For all of the first scene in Paola Lazaro's new play Tell Hector I Miss Him, the stage is empty. From behind the set comes a burst of importunate pillow talk. A woman's voice pleads, in a cascade of phrases that can't be reproduced here, for rough sex; then a man responds (also in phrases inappropriate for this screen), his voice at a lower decibel, less agitated, though not without passion. And to round off this strictly aural first episode, a series of wordless moans and howls and exclamations. Finally, then, silence.

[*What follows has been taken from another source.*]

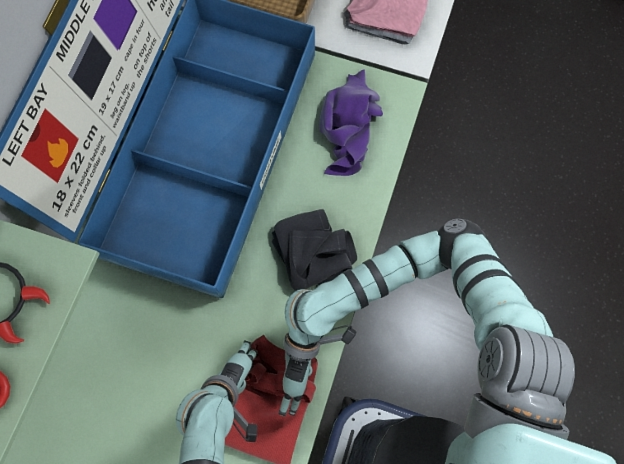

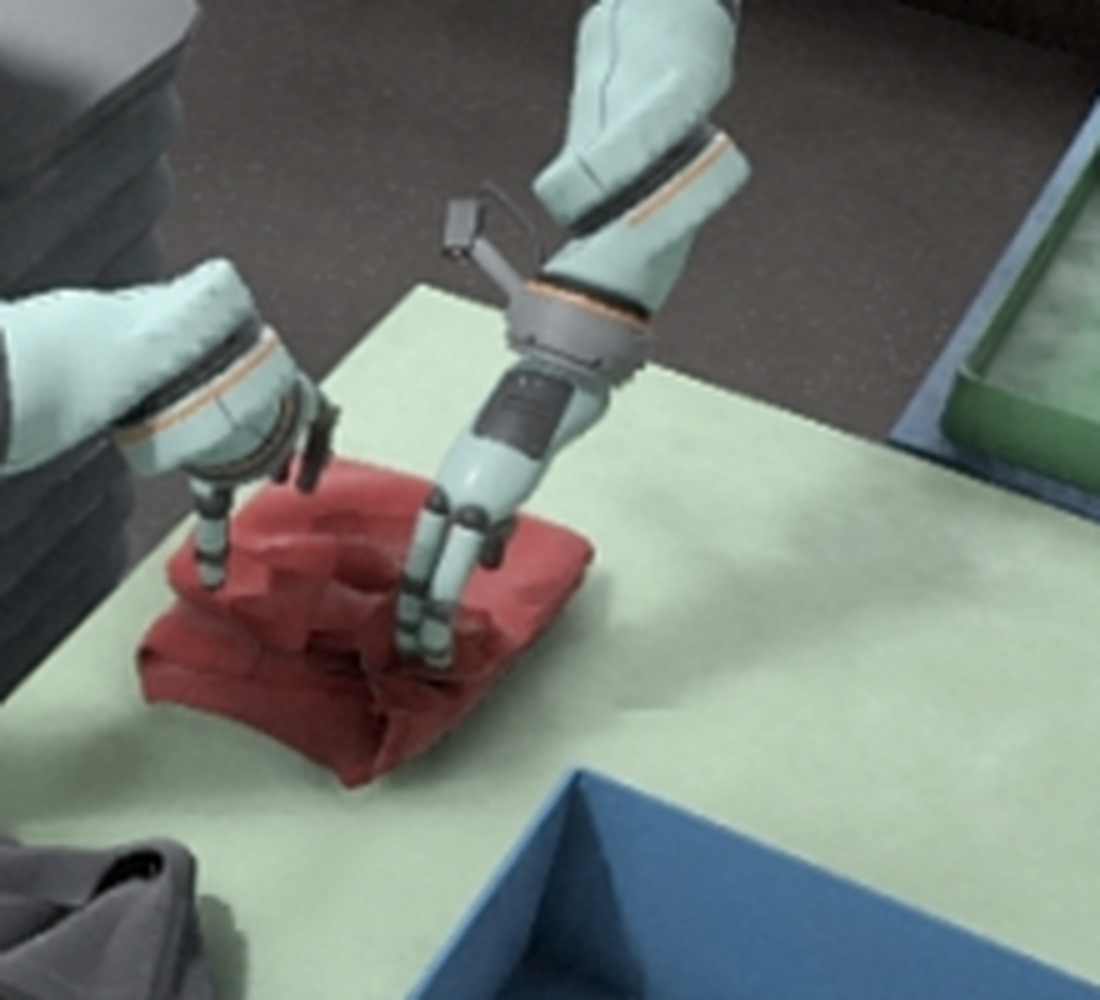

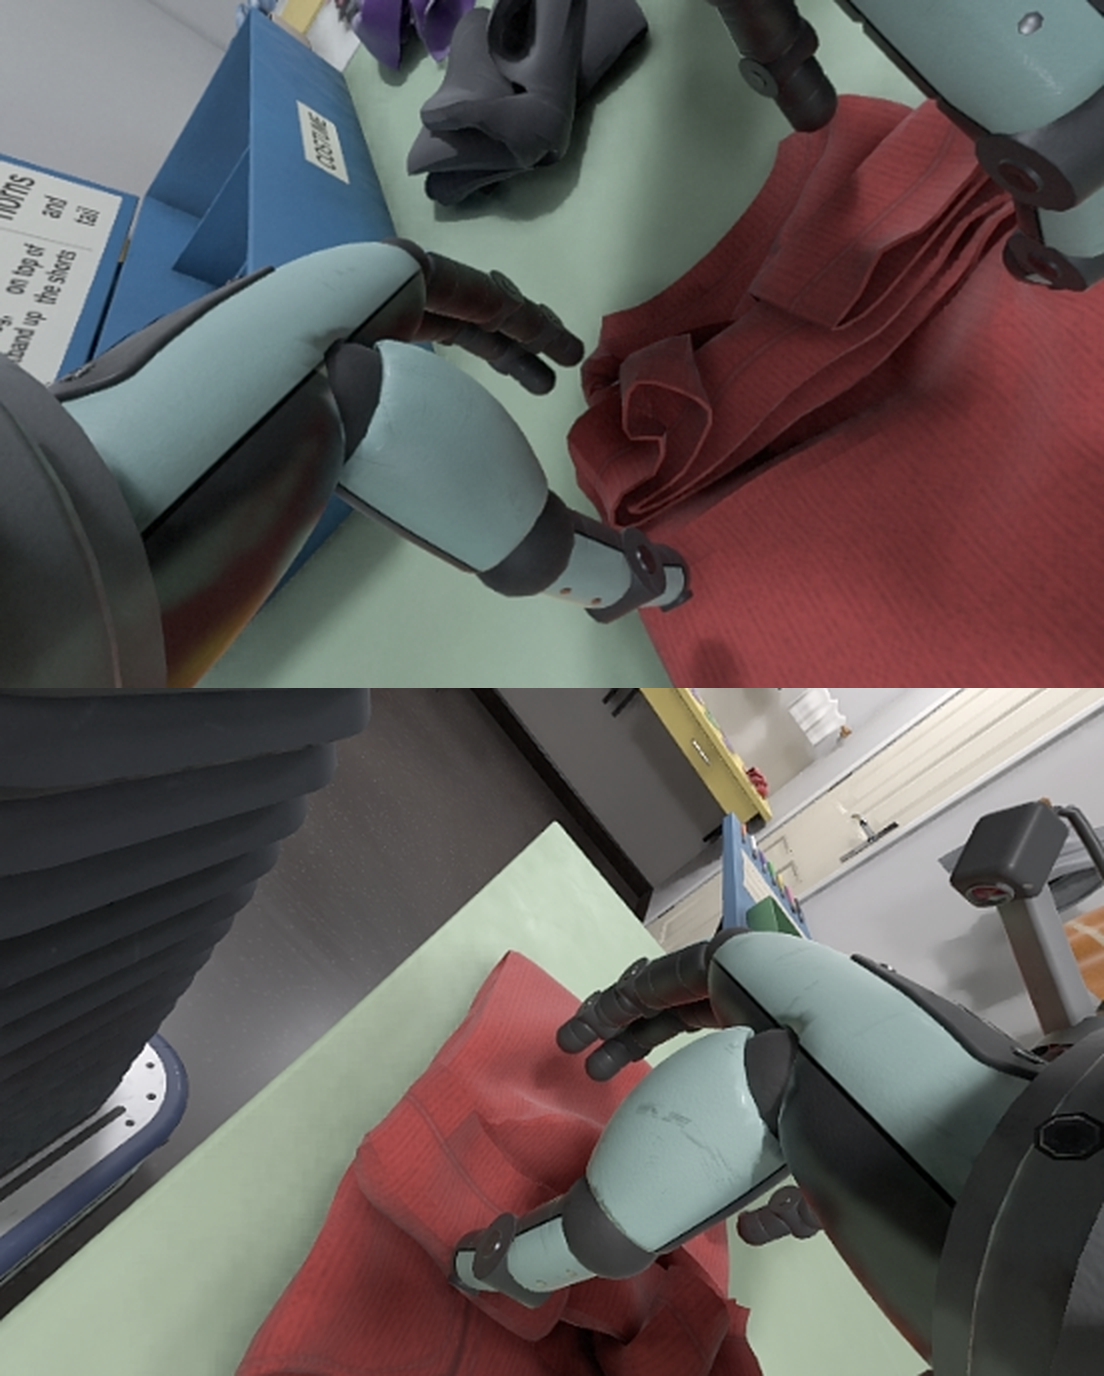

Plays in New York have featured increasingly racy dialogue for a long time, but Tell Hector I Miss Him gets down-and-dirty without delay. Lazaro's opening doesn't just capture the audience's attention (though it does that with vigor), it also poses a mystery. There's no way immediately to determine who among the 12 cast members (half men, half women) may have been speaking (if "speaking" is the appropriate term), and a spectator can't help spending much of the play's first act puzzling over that.

But there's more that's perplexing here than the question of who was panting all those sweet-and-spicy nothings — plenty, in fact, to keep one straining to connect the dots throughout much of the nearly two and half hours of the performance. Commissioned by the Atlantic Theater Company and developed, in part, at the Sundance Institute Theatre Lab, Lazaro's play is a mosaic of scenes, seemingly unrelated (at least at the outset) and involving characters with little in common beyond being fellow denizens of a few blocks around a convenience store in San Juan, Puerto Rico.

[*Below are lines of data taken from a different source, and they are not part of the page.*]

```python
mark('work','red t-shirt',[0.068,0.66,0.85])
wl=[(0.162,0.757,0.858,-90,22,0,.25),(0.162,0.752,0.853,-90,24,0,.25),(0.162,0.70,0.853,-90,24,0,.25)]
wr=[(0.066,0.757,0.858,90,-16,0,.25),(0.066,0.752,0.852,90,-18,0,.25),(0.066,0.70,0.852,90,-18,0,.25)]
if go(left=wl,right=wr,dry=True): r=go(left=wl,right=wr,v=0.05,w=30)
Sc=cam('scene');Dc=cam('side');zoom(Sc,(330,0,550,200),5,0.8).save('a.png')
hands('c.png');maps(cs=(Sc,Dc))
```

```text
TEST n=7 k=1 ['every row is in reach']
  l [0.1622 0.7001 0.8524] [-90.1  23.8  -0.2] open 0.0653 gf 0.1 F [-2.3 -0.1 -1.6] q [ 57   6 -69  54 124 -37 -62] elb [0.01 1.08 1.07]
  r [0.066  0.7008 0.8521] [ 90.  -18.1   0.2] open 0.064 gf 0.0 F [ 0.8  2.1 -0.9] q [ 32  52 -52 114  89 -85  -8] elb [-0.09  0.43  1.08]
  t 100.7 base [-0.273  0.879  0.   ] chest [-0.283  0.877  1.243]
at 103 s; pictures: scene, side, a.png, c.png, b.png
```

The store, operated by spouses Mostro (Juan Carlos Hernandez) and Samira (Selenis Leyva), is a neighborhood gathering place. As the play proceeds, the relationships of the seemingly random characters come slowly and haltingly into focus — and eventually the significance of the steamy love-making in the first scene becomes clear, as well.

Lazaro is the Atlantic Theater Company's 2016-2017 Tow Foundation Playwright-in-Residence (also, an actor, nominated for a 2015 Drama Desk Award as Outstanding Featured Actress in a Play). Tell Hector I Miss Him is her intricate account of the darker side of a town known to many New York playgoers primarily as a vacation destination. The San Juan Lazaro presents is an unpoetic, hardscrabble world, and she conjures it with a script that is, for the most part, devoid of both poetry and the appearance of literary artifice.

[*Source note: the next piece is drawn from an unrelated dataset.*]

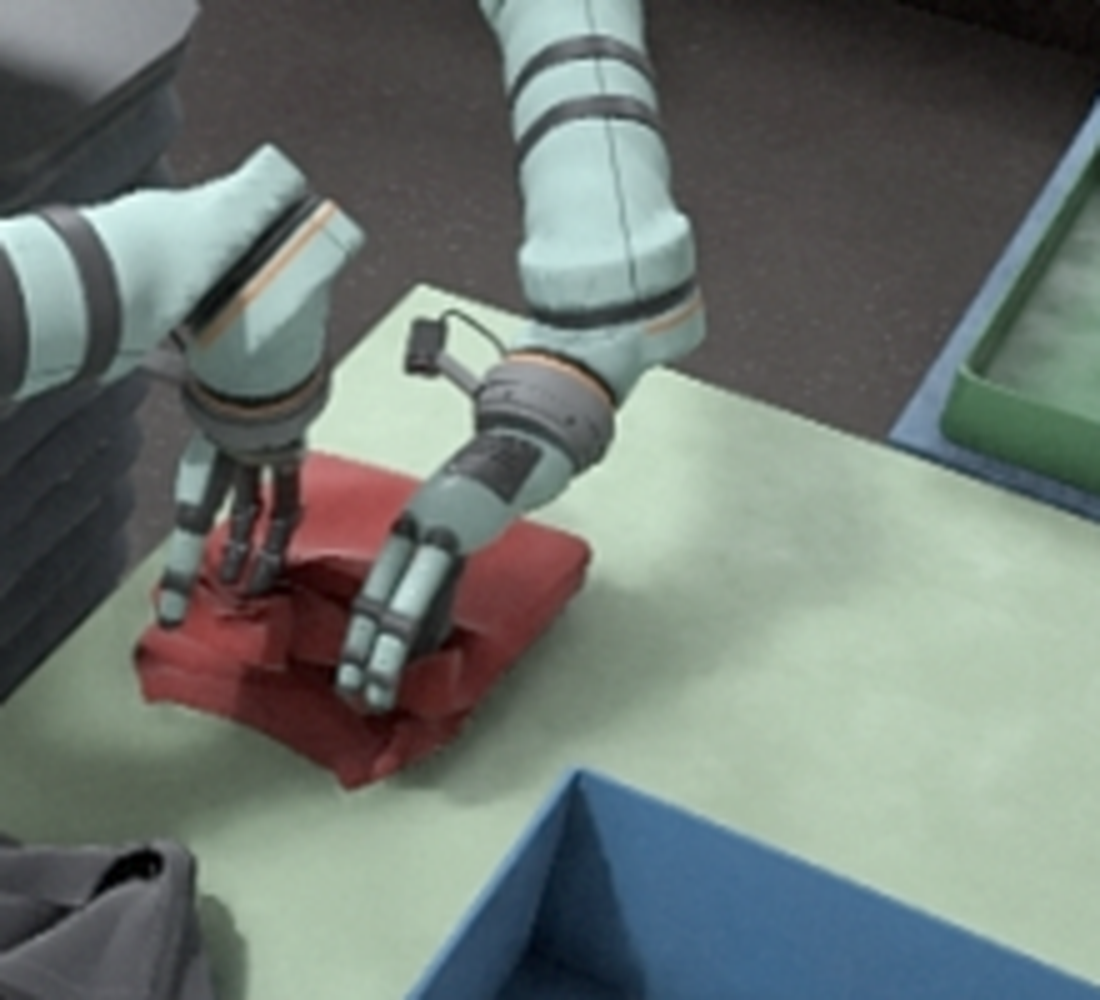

Directed by David Mendizabal, Tell Hector I Miss Him features a bi-lingual cast that, even in pre-opening previews, had gelled as an impressive ensemble. The actors' performances have a seeming spontaneity that's unusual, even in a theater profoundly influenced by Method acting and its concerted naturalism.

Lazaro's characters provide a slice of neighborhood life: In the square outside the store, brothers Jeison (Victor Almanzar) and Palito (Sean Carvajal) sell drugs to tourists, as well as to natives. Grifters such as El Mago (Luis Vega) perform card tricks for sightseers' dollars; and desperate women, like Tati (Analisa Velez) and La Gata (Talene Monahon), a teen runaway, hustle for a living by any available means.

High-school student Tono (Alexander Flores), forced to care for his hopelessly alcoholic mother (Lisa Ramirez) on the pittance he earns as a stock boy in the store, is flirting with suicide. Malena (Dascha Polanco), years into adulthood, remains emotionally stunted by past parental abuse. Others deal with fetal alcohol syndrome, spousal betrayal, terminal illness, and familial desertion. Even Samira and Mostro, who seem the most stable, are living on an emotional ledge.

It's all interesting and touching. However, neither the writer nor the director manage to transform the disparate scenes into an integrated whole.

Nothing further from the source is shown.